The practical application shows that the algorithm provided by the invention has better stability and response speed when being applied to the cane top stabilizing device, has low algorithm complexity and obviously inhibits noise and drift. As can be seen from fig. 4, compared with the angle values measured by the conventional complementary filtering method, the complementary filtering method provided by the present invention has smoothness on data, and has fast response speed and accuracy under the condition of large angle variation.

While the present invention has been described by way of examples, and not by way of limitation, other variations of the disclosed embodiments, as would be readily apparent to one of skill in the art, are intended to be within the scope of the present invention, as defined by the claims.

Claims (5)

1. The utility model provides a top stabilising arrangement for tactile stick, its characterized in that includes microcontroller and the attitude sensor and the motor of being connected with microcontroller, wherein attitude sensor includes acceleration sensor and gyrosensor, microcontroller still is connected with ranging module and is used for the wireless module with mobile terminal signal connection, just ranging module is connected with the motor, the motor can be steering wheel or brushless motor or servo steering wheel.
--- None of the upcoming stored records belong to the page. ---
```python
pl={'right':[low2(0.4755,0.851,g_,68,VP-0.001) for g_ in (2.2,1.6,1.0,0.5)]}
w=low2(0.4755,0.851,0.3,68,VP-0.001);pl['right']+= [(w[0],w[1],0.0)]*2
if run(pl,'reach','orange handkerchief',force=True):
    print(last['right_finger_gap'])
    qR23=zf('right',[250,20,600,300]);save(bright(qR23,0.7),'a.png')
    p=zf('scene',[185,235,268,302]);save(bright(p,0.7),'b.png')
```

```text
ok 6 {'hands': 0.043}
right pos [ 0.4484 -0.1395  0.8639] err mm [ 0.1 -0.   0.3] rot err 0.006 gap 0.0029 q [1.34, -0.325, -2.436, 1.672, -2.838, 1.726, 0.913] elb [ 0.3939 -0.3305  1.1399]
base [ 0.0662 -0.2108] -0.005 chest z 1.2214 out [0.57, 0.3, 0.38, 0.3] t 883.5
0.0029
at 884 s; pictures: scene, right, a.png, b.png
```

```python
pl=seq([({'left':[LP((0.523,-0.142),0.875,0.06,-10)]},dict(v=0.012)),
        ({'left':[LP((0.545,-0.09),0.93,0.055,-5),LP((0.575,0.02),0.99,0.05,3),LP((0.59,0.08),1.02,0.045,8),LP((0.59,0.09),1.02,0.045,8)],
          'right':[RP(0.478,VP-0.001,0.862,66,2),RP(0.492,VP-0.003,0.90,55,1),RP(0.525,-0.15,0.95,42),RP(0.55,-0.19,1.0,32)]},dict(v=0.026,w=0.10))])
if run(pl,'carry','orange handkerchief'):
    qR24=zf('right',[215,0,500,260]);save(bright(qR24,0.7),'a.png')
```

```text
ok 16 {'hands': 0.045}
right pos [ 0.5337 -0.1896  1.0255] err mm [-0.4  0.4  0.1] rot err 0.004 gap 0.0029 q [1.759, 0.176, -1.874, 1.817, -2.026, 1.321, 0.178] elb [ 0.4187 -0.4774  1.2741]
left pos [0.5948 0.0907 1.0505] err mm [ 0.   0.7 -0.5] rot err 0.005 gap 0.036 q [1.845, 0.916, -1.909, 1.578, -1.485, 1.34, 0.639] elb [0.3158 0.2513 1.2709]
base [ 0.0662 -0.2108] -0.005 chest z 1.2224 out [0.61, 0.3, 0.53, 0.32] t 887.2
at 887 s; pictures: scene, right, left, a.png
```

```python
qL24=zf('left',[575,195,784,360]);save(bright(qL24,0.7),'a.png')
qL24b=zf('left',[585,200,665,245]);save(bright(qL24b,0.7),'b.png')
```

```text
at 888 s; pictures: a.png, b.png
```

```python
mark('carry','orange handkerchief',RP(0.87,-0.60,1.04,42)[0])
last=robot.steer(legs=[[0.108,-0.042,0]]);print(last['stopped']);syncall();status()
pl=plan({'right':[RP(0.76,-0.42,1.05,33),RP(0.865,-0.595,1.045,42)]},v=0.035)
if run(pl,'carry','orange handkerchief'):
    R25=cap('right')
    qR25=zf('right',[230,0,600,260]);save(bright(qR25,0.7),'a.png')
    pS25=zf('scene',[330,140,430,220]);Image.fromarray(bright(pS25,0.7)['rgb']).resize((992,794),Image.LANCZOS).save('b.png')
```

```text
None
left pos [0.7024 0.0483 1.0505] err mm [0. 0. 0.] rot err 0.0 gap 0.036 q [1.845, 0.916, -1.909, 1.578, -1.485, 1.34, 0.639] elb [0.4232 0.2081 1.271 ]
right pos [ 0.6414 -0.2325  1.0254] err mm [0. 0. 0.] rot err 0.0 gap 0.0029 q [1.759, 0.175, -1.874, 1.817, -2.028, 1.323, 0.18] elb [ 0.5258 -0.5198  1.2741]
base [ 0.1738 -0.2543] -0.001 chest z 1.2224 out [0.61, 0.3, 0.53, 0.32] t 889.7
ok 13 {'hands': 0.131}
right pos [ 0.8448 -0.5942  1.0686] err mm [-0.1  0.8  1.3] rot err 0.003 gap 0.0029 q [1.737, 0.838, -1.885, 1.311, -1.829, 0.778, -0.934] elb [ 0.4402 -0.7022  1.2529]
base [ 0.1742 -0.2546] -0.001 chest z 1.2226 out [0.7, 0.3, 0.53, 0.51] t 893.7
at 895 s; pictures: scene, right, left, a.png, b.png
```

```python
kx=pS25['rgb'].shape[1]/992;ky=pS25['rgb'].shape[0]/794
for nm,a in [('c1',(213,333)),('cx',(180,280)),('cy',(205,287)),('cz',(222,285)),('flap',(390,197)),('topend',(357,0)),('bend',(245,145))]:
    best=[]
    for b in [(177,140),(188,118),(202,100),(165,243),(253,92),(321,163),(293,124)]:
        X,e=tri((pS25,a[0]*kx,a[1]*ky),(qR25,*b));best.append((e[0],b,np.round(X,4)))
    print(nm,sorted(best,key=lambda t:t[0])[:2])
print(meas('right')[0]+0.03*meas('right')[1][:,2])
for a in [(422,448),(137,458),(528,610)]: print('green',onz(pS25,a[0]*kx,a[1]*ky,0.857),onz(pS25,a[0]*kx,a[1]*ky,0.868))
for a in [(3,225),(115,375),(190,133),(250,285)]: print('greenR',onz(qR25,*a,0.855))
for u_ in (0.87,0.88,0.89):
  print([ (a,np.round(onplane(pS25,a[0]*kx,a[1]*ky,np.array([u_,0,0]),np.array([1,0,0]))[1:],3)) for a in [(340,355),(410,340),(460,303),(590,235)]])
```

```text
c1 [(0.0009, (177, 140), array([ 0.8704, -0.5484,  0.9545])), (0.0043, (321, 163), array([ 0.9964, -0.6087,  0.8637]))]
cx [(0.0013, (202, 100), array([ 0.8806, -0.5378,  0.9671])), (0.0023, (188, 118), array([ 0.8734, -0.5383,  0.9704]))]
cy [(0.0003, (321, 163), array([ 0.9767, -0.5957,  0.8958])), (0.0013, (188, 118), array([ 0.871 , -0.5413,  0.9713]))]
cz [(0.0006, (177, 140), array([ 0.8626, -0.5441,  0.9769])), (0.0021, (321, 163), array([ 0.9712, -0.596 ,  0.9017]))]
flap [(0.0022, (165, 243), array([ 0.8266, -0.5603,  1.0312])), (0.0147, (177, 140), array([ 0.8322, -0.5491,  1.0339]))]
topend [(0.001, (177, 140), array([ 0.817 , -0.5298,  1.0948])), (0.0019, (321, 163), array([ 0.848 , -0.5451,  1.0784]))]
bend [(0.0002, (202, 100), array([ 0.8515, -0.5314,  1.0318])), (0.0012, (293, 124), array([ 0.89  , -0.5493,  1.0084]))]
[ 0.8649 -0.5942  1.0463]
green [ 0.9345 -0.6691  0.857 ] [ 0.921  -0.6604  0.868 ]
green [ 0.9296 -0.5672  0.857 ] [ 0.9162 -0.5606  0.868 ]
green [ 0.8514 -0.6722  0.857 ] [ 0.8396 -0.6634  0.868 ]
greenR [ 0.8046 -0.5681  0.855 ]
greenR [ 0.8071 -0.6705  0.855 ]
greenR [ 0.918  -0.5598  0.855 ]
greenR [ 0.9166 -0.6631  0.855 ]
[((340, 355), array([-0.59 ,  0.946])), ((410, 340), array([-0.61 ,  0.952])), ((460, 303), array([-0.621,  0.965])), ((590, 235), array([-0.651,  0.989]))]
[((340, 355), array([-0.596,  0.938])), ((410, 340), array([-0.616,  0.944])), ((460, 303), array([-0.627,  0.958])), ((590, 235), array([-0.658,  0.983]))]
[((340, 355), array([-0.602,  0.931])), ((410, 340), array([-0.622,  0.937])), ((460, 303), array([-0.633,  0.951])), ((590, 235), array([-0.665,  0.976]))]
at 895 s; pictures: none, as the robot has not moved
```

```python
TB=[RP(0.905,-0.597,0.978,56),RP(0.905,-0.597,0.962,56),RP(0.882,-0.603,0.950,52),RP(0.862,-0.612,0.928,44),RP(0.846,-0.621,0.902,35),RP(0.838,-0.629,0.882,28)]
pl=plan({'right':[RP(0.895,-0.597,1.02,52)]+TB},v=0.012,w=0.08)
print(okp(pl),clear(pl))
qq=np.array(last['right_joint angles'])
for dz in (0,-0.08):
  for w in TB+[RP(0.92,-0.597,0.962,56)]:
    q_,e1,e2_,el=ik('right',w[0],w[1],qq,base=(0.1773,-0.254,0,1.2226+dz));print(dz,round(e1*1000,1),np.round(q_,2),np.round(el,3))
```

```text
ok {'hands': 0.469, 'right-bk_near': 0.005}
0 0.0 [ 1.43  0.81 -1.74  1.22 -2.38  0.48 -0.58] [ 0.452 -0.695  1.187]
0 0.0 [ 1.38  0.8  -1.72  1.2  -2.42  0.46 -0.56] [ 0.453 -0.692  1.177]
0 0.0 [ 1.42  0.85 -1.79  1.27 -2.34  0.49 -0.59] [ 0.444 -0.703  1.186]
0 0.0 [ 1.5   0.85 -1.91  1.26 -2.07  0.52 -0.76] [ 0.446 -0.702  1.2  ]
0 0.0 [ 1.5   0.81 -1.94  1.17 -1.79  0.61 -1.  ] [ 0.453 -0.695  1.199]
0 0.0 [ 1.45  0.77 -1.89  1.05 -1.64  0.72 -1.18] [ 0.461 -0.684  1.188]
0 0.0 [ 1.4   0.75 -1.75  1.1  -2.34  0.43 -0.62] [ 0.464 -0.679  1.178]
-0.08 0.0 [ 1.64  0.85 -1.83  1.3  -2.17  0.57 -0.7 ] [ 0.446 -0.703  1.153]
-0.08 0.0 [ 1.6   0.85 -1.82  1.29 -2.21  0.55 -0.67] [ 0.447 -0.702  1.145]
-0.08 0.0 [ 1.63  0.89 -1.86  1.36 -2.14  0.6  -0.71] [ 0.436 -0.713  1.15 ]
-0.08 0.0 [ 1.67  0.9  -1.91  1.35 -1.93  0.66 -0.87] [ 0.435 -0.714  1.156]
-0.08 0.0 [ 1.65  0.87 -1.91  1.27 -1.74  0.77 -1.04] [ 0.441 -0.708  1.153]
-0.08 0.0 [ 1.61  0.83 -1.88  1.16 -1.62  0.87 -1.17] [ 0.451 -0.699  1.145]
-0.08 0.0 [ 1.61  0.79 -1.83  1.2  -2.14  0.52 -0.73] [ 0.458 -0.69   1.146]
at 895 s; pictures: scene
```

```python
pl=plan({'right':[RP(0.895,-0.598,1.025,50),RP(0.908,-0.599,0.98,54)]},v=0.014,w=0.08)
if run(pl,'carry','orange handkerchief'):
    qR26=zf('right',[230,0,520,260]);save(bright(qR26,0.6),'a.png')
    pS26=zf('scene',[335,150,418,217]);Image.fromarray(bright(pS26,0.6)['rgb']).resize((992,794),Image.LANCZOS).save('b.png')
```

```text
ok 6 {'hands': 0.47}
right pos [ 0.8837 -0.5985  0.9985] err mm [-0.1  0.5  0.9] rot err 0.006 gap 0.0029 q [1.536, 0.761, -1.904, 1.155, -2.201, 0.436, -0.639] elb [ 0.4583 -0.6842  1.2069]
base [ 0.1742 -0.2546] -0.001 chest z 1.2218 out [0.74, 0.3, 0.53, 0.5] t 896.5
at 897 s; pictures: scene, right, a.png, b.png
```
2. A complementary filtering method of a gyrostabilizer applied to the gyrostabilizer for a blind crutch according to claim 1, comprising the steps of:

the first step is as follows: placing an acceleration sensor and a gyro sensor, constructing a gyro stabilizing device, and respectively acquiring the angles of the acceleration sensor after pretreatmentθ _i And angular acceleration of gyro sensorω _i Data; wherein the angleθ _i Angular acceleration obtained from a three-dimensional spatial geometryω _i Acquired and processed by a sensor;

the second step is that: smoothing the angle of the acceleration sensor firstθ _i To obtain the intermediate quantity of the smooth anglex ₁The calculation formula is as follows:

in the formula, the first step is that,θ _i is the current angle value;θ’ ois the angle output value after the previous correction,K ₁taking a certain proportion of smooth weight value;

x ₁after calculation, the acceleration is converted into angle-like acceleration quantity capable of representing rapid changex ₂The calculation formula is as follows:

in the formula,. DELTA.tIs the sampling interval;x ’ 2the previous angular acceleration measurement;

the third step: first using angular acceleration of gyro sensorω _i The angle of the acceleration sensor is compensated, and the calculation formula is as follows:

in the formula, the first step is that,x ₃calculating the angle intermediate quantity of the acceleration sensor;x ₂is the angular acceleration of the class;ω _i is the angular acceleration of the gyro sensor;x ₁is the intermediate quantity of the smooth angle;K ₂a certain proportion of compensation weight value is taken;

then, angle estimation is carried out to finally obtain the attitude angle of the timeθ _o The calculation formula is as follows:

in the formula,. DELTA.tIs the sampling interval;θ’ ian angle is calculated for the iteration.

3. The method of claim 2, wherein in the first step, the acceleration sensor and the gyro sensor are required to be disposed in parallel so as to eliminate the influence of the coordinate transformation operation, and the acceleration sensor and the gyro sensor can be disposed at random inside the gyro stabilizer.

4. The method of claim 2, wherein in the second step, the smooth weight valuesK ₁The value range of (1) is 0-1.

5. The method of claim 2, wherein in the third step, the compensation weight value is calculatedK ₂The value range of (1) is 0-1.